The human cost is staggering. Men are confined to the village perimeter, risking death if they venture into the fields. Women, though granted slightly more mobility, still face systemic violence as they search for food, firewood, and materials for their crafts. The blockade has become a tool of psychological warfare, overloading the community with humanitarian needs to break their resolve.
Kori-Maoundé: where resistance hardens
In Kori-Maoundé, the story is one of uncompromising defiance. Since 2018, this village has been a stronghold of Dan Na Ambassagou, an armed self-defense movement that refuses any negotiation with jihadist groups. The memory of colonial-era battles against French forces in 1892 fuels their resolve. Despite relentless pressure—roadblocks, targeted killings, and bans on farming—the village refuses to yield. It has also become a refuge for displaced families from neighboring areas, swelling its population and straining already limited resources.

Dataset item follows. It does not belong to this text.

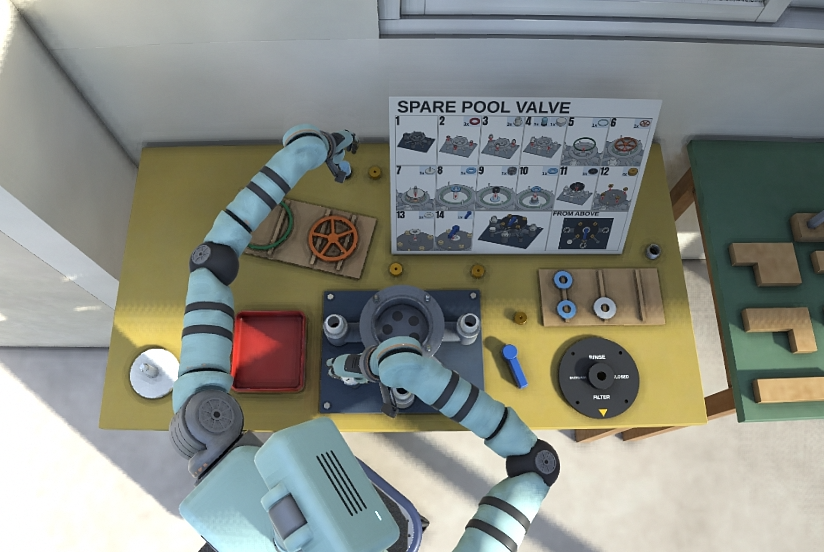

Here, the blockade isn’t just an economic weapon; it’s a message. By strangling the village, the Katiba Macina aims to isolate and punish a community that embodies resistance. The result? A slow, suffocating collapse of daily life, forcing some to flee to larger towns like Bandiagara, Sévaré, or Bamako while others cling to survival in increasingly precarious conditions.
what’s at stake: schools, farms, and social fabric
The blockade’s impact extends beyond hunger. Schools, once a symbol of hope and state presence, have closed across these villages. Teachers fled. Children dispersed. The loss of education isn’t just an educational crisis—it’s the erosion of a future. Agriculture, the backbone of rural Mali’s economy, is equally devastated. Fields lie fallow, livestock is stolen, and markets are inaccessible. Women, who traditionally manage small-scale farming and trade, bear the brunt of these restrictions, losing both income and autonomy.

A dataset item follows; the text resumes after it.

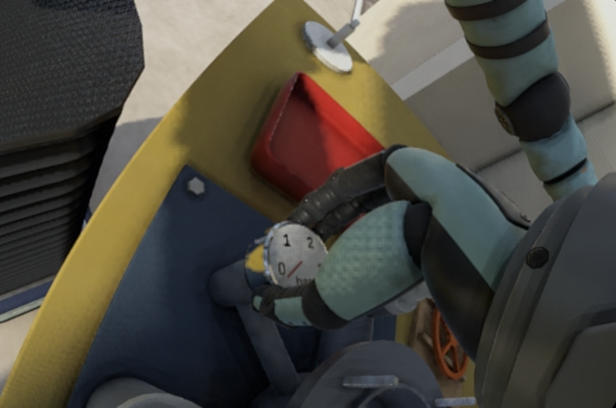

Yet, even in the darkest hours, communities find ways to endure. In Marébougou and Saye, residents share food, water, and labor to support the most vulnerable. These acts of solidarity don’t erase the suffering, but they delay the collapse of social bonds. They prove that survival isn’t passive—it’s an active, collective effort in the absence of state protection.

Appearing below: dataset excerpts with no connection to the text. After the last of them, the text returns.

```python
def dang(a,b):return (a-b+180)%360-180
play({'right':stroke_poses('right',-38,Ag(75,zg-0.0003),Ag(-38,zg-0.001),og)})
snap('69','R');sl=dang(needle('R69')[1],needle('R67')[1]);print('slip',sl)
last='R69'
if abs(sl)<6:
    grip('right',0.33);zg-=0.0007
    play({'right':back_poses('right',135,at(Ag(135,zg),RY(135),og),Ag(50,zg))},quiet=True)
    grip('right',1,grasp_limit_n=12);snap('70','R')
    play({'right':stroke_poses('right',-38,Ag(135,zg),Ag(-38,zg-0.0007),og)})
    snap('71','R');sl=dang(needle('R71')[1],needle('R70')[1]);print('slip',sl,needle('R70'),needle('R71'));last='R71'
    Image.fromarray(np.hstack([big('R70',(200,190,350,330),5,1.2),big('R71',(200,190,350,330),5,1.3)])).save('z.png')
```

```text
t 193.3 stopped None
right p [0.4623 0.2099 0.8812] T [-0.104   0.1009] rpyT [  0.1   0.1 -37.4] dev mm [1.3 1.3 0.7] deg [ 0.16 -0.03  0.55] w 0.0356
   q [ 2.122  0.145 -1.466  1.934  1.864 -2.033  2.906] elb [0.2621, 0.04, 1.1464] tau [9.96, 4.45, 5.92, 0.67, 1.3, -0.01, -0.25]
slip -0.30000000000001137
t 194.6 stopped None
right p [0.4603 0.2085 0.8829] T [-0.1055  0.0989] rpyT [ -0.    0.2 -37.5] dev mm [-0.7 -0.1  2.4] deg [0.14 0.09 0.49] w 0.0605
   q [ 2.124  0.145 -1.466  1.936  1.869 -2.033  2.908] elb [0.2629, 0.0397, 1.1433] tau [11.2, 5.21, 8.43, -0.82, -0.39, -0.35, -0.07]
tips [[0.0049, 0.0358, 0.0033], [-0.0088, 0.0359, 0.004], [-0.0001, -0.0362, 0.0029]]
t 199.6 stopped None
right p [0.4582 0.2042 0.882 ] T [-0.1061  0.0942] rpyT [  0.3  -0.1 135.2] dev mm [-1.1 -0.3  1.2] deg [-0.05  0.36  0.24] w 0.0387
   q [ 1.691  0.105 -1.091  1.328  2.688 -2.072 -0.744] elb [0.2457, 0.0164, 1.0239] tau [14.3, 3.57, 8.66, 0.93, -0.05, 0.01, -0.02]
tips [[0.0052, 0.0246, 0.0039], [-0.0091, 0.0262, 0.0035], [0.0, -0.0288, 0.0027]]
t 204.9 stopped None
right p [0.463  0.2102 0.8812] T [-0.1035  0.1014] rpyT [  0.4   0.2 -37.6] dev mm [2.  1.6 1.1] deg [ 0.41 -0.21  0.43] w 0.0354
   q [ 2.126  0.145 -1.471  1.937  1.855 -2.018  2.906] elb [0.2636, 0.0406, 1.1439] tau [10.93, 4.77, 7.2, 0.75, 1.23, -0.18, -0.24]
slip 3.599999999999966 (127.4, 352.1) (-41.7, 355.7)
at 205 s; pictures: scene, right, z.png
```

the role of mediation—and its limits
In some cases, mediation has offered a lifeline. In Marébougou, neighboring mayors helped negotiate temporary truces, allowing limited supplies to enter. In Saye, no such dialogue has emerged. The influence of Dan Na Ambassagou in Kori-Maoundé blocks any local mediation, and regional reconciliation efforts remain distant from the village’s urgent needs.
This highlights a harsh truth: blockades aren’t just military tools. Their success depends on the absence of alternative voices—political, traditional, or religious—that could shift the balance from violence to dialogue. Without mediation, the blockade becomes a self-perpetuating cycle of control and despair.
a new form of territorial control
The blockades in central Mali reveal a disturbing evolution. These groups no longer need to occupy villages to dominate them. By controlling roads, markets, schools, and social norms, they rewrite the rules of daily life. The result is a patchwork of submission, resistance, and flight—each village responding differently, but all paying the same price: a life suspended between fear and survival.
The question lingers: how do you live when every connection to the outside world—roads, fields, schools, markets—can vanish overnight? In Ségou and Mopti, the blockade isn’t just causing shortages. It’s establishing a new political order, one built on intimidation and the unspoken threat of total isolation.